O ministro Alexandre de Moraes, do Supremo Tribunal Federal (STF), intimou o governo do Estado de São Paulo e a prefeitura da capital a informarem se houve compartilhamento com o Conselho Regional de Medicina do Estado de São Paulo (Cremesp) de dados de pacientes que realizaram aborto legal no Centro de Assistência Integral à Saúde da Mulher, da Universidade Estadual de Campinas (Unicamp). O envio das explicações à Corte deve ser feito em até cinco dias.
Reportagem da “Folha de S.Paulo”, publicada na semana passada, revelou que o Cremesp teria pedido acesso aos prontuários de todas as pacientes que fizeram procedimento de aborto legal no hospital da Unicamp nos últimos 12 meses. Em nota ao jornal, o órgão disse que foi “uma ação do departamento de fiscalização” para verificar se o procedimento está sendo realizado “dentro dos ditames éticos da prática médica já estabelecidos”.
No despacho, Moraes destacou a proibição do envio desse tipo de informação ao Cremesp e o respeito ao sigilo médico-paciente. “Caso os dados não tenham sido compartilhados, ficam os entes cientificados, desde logo, sobre a proibição de fornecerem dados pessoais constantes de prontuários médicos de pacientes que realizaram aborto legal”, registra o documento.
A atual legislação brasileira permite a interrupção da gestação quando há risco para a vida da mulher, em casos de anencefalia do feto e quando a gravidez é decorrente de estupro.
A prefeitura paulistana está sob investigação desde maio pela Polícia Civil por suposto acesso a dados sigilosos de pacientes que fizeram aborto legal no Hospital Vila Nova Cachoeirinha. A unidade de saúde, que era referência para a realização desse tipo de procedimento, deixou de oferecer o serviço após determinação da gestão municipal sob justificativa de atender a demanda por cirurgias de endometriose.

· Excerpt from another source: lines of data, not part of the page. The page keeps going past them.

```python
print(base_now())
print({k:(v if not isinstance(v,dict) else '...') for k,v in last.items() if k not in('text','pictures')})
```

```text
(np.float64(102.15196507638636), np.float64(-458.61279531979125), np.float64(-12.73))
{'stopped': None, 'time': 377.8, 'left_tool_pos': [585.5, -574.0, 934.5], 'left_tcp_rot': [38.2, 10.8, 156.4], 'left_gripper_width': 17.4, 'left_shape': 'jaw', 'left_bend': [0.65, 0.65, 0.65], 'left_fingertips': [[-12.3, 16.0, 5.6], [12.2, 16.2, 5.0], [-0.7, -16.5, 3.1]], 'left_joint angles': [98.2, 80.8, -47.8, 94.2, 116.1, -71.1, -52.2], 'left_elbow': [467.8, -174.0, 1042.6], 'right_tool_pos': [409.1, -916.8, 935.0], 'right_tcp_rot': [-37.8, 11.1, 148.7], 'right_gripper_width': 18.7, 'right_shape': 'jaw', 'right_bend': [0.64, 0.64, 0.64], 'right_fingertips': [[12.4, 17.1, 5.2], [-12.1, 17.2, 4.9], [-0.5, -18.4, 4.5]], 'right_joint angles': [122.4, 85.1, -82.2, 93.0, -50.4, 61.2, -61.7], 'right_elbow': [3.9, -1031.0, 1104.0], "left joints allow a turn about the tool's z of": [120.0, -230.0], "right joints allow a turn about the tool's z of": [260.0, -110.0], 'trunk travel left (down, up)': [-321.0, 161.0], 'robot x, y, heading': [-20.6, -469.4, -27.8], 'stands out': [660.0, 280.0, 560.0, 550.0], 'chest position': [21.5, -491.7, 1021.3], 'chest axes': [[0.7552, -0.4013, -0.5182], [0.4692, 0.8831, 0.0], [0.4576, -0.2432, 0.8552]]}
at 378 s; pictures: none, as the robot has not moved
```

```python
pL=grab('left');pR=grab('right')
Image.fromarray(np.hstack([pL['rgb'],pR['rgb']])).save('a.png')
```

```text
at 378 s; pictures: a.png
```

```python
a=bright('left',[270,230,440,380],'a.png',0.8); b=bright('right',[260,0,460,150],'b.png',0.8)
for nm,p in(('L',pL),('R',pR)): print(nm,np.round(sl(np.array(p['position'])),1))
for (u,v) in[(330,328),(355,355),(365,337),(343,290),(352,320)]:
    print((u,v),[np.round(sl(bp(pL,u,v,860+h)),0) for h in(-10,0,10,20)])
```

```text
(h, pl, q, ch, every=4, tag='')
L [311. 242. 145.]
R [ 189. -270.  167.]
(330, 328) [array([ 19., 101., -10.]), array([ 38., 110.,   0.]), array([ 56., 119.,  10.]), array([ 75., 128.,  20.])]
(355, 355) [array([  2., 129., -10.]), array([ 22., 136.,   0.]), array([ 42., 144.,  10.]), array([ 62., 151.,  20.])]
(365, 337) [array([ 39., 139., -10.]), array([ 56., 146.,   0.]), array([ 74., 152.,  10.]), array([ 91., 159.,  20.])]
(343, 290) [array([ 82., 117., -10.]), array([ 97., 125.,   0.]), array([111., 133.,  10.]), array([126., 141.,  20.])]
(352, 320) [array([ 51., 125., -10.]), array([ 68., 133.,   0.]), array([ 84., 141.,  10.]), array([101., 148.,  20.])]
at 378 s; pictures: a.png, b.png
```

O Secretário de Saúde da prefeitura, Luiz Carlos Zamarco, admitiu na época o acesso às informações sensíveis das pacientes com a mesma justificativa de fiscalização do procedimento, hoje trazida pelo Cremesp. "Existe aqui na secretaria uma equipe que avalia não só prontuários do Cachoerinha, mas de todos os hospitais, para saber os procedimentos que estão ocorrendo e se estão feitos dentro da lei. Então, a equipe técnica, junto com o Cremesp, tem autorização de verificar prontuários onde existe suspeita de irregularidade", disse.
As mudanças no acesso ao procedimento na capital paulista ocorreram num momento em que outras iniciativas, vindas da classe médica e de parte do Legislativo, tentaram restringir a realização do aborto no país.
No primeiro semestre, o Conselho Federal de Medicina (CFM) publicou resolução para proibir o aborto legal após a 22ª semana de gestação, incluindo nas circunstâncias atualmente permitidas por lei. A resolução foi derrubada por Alexandre de Moraes. O ministro também determinou a prestação de esclarecimentos pela Secretaria de Saúde de São Paulo sobre o funcionamento dos serviços de aborto legal dos hospitais municipais.
Em paralelo, o plenário da Câmara aprovou, em junho, o regime de urgência de um projeto de lei que igualava a pena para quem praticasse o aborto após as 22 semanas de gestação ao crime de homicídio. Houve forte reação pública contra a proposta, que acabou engavetada pelo presidente da Casa, Arthur Lira (PP-AL).
Nas últimas semanas, integrantes da bancada religiosa da Câmara voltaram ao tema. A Comissão de Constituição e Justiça (CCJ) aprovou, na semana passada, Proposta de Emenda à Constituição (PEC) que, na prática, que proibiria de forma integral a realização de aborto no Brasil. A proposta sugere mudar a redação do artigo 5° da Constituição Federal, referente aos direitos fundamentais, para determinar a inviolabilidade do direito à vida “desde a concepção”.